That is all that a trust is. A set of instructions given to someone that is trusted to perform the instructions upon their death. In other words: there are three (sometimes four) parties that are needed to have a valid enforceable trust.
- Grantor/Owner: This is the person that owns property, be it real property or personal property (chattel) who wants their property to be distributed/managed a specific way for the benefit of their named survivors.
- Trustee: This is the person or business entity that the grantor trusts to perform their wishes, and trusts that they will act on the grantor’s best interest and will follow their instructions.
- Beneficiaries: These are the named survivors that the granter wishes to benefit from their assets, upon the grantor’s death.
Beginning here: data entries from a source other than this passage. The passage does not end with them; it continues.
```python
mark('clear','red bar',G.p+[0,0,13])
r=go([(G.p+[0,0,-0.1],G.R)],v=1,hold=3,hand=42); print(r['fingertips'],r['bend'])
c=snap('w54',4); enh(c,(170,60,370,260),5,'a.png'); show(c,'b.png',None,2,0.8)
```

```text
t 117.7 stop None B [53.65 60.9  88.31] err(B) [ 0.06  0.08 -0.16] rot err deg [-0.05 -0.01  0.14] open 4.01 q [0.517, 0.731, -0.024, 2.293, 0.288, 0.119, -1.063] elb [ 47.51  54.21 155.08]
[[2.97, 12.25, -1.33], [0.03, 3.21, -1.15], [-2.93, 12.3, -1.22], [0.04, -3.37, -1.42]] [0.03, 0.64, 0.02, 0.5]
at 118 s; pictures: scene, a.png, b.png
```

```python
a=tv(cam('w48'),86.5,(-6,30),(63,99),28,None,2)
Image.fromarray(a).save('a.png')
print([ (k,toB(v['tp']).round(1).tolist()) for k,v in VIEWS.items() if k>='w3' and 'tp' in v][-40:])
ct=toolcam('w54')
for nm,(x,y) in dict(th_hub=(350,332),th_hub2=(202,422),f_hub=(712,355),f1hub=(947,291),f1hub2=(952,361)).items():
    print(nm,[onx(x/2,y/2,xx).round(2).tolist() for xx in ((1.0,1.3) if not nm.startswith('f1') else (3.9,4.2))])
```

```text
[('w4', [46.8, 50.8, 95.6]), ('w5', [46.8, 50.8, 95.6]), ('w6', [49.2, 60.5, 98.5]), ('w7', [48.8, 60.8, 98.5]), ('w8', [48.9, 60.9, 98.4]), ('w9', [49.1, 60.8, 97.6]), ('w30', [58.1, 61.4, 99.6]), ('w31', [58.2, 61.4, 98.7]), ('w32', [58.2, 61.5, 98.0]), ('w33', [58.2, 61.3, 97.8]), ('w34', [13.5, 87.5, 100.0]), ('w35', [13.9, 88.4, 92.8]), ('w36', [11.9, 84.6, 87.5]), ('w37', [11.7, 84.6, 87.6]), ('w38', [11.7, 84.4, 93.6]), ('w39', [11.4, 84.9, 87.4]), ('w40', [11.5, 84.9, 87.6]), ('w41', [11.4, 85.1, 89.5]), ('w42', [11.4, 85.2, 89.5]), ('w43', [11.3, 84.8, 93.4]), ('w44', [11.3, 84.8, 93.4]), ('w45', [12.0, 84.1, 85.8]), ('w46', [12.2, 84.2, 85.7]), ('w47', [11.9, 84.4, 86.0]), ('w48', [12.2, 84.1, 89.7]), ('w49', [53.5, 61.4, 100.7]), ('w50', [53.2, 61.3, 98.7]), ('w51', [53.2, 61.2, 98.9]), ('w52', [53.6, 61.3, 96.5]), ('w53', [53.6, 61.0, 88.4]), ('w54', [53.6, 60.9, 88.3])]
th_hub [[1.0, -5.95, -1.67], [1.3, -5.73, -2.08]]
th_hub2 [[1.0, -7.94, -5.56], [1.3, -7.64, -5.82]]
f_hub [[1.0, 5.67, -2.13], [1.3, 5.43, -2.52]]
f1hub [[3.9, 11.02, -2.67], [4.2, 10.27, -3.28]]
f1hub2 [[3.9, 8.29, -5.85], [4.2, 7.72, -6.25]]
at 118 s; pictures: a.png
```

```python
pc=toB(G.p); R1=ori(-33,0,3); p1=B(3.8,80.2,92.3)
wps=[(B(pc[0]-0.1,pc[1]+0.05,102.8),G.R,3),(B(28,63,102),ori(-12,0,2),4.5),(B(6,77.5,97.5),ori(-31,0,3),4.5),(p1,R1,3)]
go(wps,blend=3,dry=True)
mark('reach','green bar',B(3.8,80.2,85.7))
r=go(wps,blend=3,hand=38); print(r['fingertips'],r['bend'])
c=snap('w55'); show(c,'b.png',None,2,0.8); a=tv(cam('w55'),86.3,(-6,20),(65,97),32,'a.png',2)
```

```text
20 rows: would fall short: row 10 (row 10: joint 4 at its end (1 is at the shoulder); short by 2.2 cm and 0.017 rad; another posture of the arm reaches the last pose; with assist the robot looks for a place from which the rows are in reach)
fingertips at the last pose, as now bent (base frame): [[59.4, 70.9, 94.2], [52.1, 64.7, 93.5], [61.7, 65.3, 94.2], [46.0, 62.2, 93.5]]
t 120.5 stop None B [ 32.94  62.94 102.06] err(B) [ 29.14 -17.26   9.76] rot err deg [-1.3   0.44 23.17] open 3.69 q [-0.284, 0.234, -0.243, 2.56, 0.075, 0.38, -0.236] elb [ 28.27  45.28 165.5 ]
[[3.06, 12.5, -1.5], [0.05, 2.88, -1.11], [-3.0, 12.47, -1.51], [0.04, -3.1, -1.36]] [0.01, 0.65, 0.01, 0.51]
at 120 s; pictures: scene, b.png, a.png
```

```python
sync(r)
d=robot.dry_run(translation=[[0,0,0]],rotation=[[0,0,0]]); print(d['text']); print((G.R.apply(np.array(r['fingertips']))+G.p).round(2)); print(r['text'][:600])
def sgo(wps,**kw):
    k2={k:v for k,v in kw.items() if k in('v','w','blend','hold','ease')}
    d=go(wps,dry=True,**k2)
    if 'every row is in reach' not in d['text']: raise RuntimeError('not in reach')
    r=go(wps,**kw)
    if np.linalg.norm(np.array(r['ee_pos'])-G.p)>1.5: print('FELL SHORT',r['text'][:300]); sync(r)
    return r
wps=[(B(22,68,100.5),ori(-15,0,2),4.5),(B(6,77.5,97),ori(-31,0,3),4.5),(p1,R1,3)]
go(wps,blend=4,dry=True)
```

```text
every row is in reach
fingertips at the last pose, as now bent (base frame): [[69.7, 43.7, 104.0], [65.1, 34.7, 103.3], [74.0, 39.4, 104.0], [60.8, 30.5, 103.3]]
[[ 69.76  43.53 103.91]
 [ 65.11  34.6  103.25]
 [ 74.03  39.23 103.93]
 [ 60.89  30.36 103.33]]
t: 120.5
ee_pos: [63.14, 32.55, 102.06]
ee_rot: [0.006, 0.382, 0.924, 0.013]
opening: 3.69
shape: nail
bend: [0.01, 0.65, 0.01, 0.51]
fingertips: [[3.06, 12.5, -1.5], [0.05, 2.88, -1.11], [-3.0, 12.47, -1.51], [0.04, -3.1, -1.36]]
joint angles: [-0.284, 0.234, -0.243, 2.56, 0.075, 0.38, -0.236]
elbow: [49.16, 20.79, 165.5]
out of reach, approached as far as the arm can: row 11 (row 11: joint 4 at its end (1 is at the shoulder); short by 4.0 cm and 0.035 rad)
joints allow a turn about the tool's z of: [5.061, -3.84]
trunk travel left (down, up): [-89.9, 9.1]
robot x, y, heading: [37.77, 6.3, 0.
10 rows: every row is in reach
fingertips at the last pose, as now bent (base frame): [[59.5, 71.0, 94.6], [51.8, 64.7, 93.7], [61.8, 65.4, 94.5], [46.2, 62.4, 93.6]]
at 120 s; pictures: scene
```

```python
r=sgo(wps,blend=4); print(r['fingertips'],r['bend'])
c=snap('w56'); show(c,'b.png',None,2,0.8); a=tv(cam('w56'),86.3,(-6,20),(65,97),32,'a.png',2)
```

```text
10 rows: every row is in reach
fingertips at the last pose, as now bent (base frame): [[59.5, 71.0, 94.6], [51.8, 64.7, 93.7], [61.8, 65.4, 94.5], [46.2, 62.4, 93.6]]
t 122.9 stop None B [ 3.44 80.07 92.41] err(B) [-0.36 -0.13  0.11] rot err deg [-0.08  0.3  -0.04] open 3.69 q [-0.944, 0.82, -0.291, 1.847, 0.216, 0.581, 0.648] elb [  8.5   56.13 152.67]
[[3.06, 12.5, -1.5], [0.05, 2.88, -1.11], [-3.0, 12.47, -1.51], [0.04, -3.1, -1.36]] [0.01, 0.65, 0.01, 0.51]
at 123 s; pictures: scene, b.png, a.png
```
- Director (OPTIONAL): This is a entity (person or business) that acts upon the interests of the beneficiaries. Generally a director is named and put into place when the beneficiaries are not capable of making decisions, either due to under aged beneficiaries or due to mental ailments, which prevent the beneficiary from making decisions that are in their best interest. The director will direct the trustee, upon the death of the grantor, when the trustee needs a decision made regarding the execution of all or part of the trust instructions.
Other than the parties involved in the trust, you need to have:
- Assets: This is the real and/or personal property that the grantor wants to give to the named beneficiaries upon their death.
- Trust Document: This is the set of instructions that is given to the trustee, from the grantor, identifying what the grantor’s intentions are regarding the distribution/management of the assets.
Now that we have identified both the actors for a trust (grantor/trustee/beneficiaries/directors) and that you need assets and a set of instructions (trust document,) let’s go through the steps of creating a trust.
- Grantor has assets that they want to give to someone else, upon their death.
- Grantor creates a set of instructions (trust document) that outlines how the assets are to be divided/managed and who will gain benefit from the assets. The grantor can at any time modify the trust document, including adding and removing beneficiaries and assets.
- Grantor “funds” the trust, by listing the personal assets in the trust document, as well as transfers the title of assets that have titles/deeds, such as real estate, cars, boats, etc. (if it has a title/deed associated with it, the named owner needs to be changed from the grantor to the trust’s name.) At this point the grantor no longer is the owner of the assets, but the trust is.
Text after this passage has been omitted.